25.3 Exercise Notice in respect of Registered Warrants
The following provisions apply to Registered Warrants:
Warrants may only be exercised by the delivery in writing of a duly completed exercise notice (an "Exercise Notice") in the form set out in the Agency Agreement (copies of which form may be obtained from the Registrar) to the Registrar with a copy to the Principal Security Agent in accordance with the provisions set out in Condition 24 and this Condition.

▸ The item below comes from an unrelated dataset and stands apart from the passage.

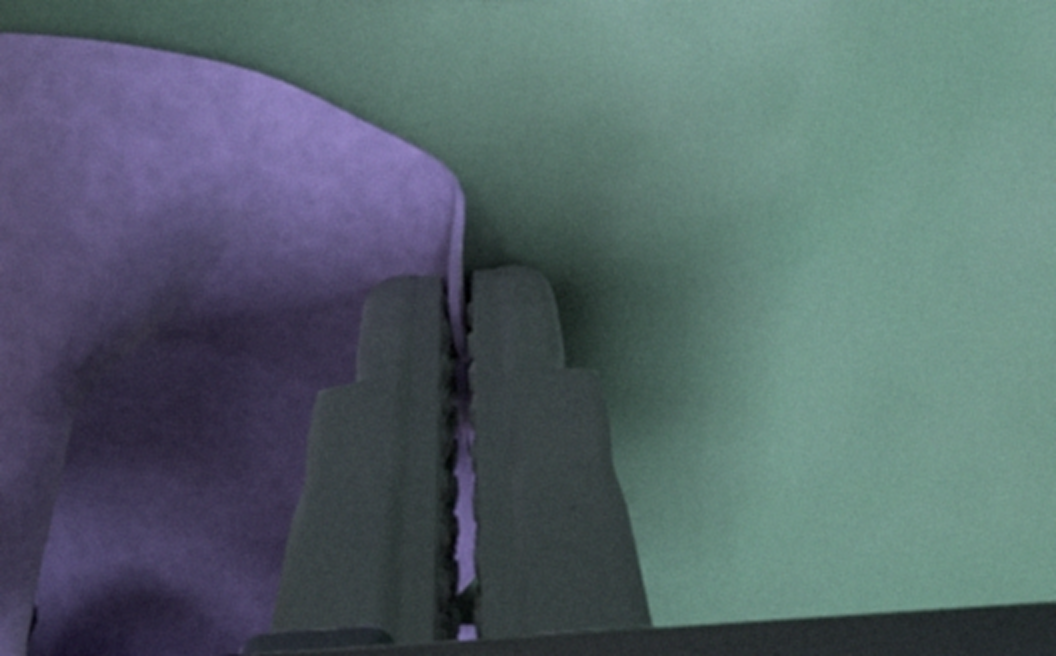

(a) In the case of Cash Settled Warrants, the Exercise Notice shall:
(i) specify the series number of the Warrants and the number of Warrants being exercised and, if Units are specified in the applicable Final Terms, the number of Units being exercised;
(ii) irrevocably instruct the Registrar to remove from the Register on or before the Settlement Date the Warrants being exercised;
(iii) specify the details of the account to be credited with the Cash Settlement Amount (if any) for each Warrant or Unit, as the case may be, being exercised;
(iv) include an undertaking to pay all taxes, duties and/or expenses, including any applicable depository charges, transaction or exercise charges, stamp duty, stamp duty reserve tax, issue, registration, securities transfer and/or other taxes or duties arising in connection with the exercise of such Warrants ("Security Expenses") and an authority to the Registrar to deduct an amount in respect thereof from any Cash Settlement Amount due to such Holder;
(v) certify, inter alia, that the beneficial owner of each Warrant being exercised is not a
U.S. person (as defined in the Exercise Notice), the Warrant is not being exercised within the United States or on behalf of a U.S. person and no cash has been or will be delivered within the United States or to, or for the account or benefit of, a
U.S. person in connection with any exercise thereof; and
(vi) authorise the production of such certification in any applicable administrative or legal proceedings,
all as provided in the Agency Agreement.